Last year, we wrote about how a relatively new patent trolling operation had pretty clearly picked the wrong target in suing internet infrastructure provider Cloudflare with a sketchy patent (US Patent 6,453,335 on “providing an internet third party data channel.”) Cloudflare decided not only to fight the case, but to fight all of Blackbird’s patents, crowdsourcing and funding searches into prior art on any patent held by Blackbird Technologies, and arguing that the company was engaging in questionable legal practices — acting both as a patent holding company and a law firm, while sometimes pretending not to be a law firm (despite employing mostly lawyers) to avoid some serious ethics questions.
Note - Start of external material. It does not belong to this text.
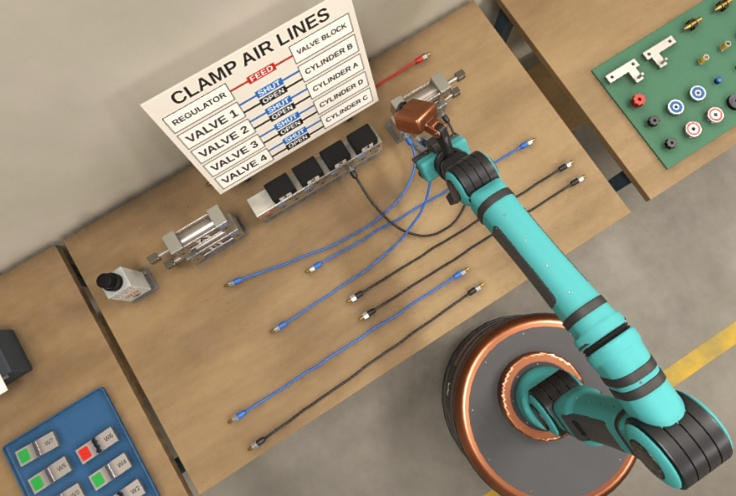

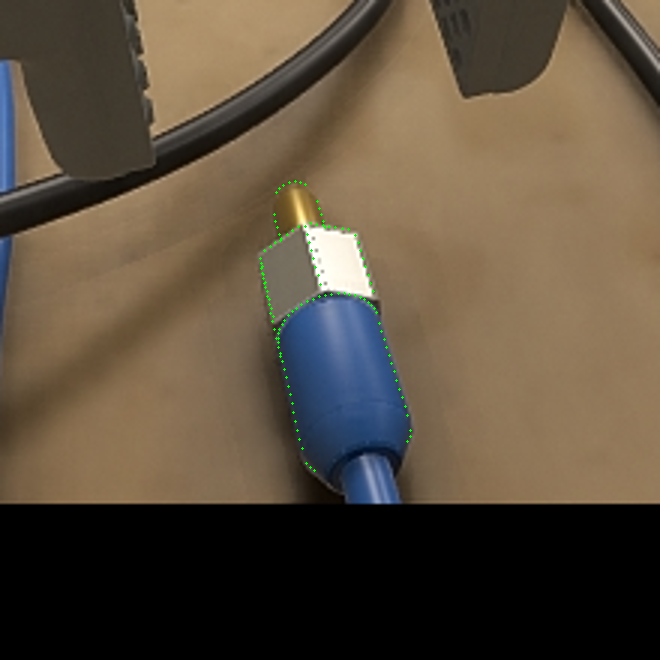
We certainly hope that § 101 will carry on finishing off patent trolls. This was one such case. Ars Technica, which now lacks its main patent trolls expert (he moved to the EFF this month) wrote about it also. To quote:

A federal judge in San Francisco has unequivocally ruled against a non-practicing entity that had sued Cloudflare for patent infringement. The judicial order effectively ends the case that Blackbird—which Cloudflare had dubbed a “patent troll”—had brought against the well-known security firm and content delivery network.

“Abstract ideas are not patentable,” US District Judge Vincent Chhabria wrote in a Monday order.

Abstract ideas are a subject we’ll revisit this weekend.

Another patent troll which got mentioned the other day is Motivational Health Messaging. Unified Patents wrote about the status of the patent in question. The EFF’s role has been mentioned too:

Unified is pleased to announce the PATROLL crowdsourcing contest winners, Rohit Sood and Devarajan Govindaswamy, who split a cash prize of $2000 for their prior art submissions for U.S. Patent 9,069,648. The EFF previously named the ’648 patent as a ‘Stupid Patent of the Month’ noting that numerous small companies have been threatened with infringement allegations by Motivational Health Messaging, LLC (an NPE). To help the industry fight stupid patents, we have published the winning prior art below.

Another troll, Wordlogic, was mentioned by Unified Patents on the same day (lovers’ day). To quote:

On February 14, 2018, the Patent Trial and Appeal Board (PTAB) instituted trial on all challenged claims in an IPR filed by Unified against U.S. Patent 7,681,124 owned and asserted by Wordlogic Corporation, an NPE. The ’124 patent, directed to a user interface for predicting and presenting text completion candidates in response to a user’s partial text entry, has been asserted in multiple district court cases against such companies as Fleksy, Touchtype, Chicago Logic.

PTAB is great and we have plenty to write about it this weekend.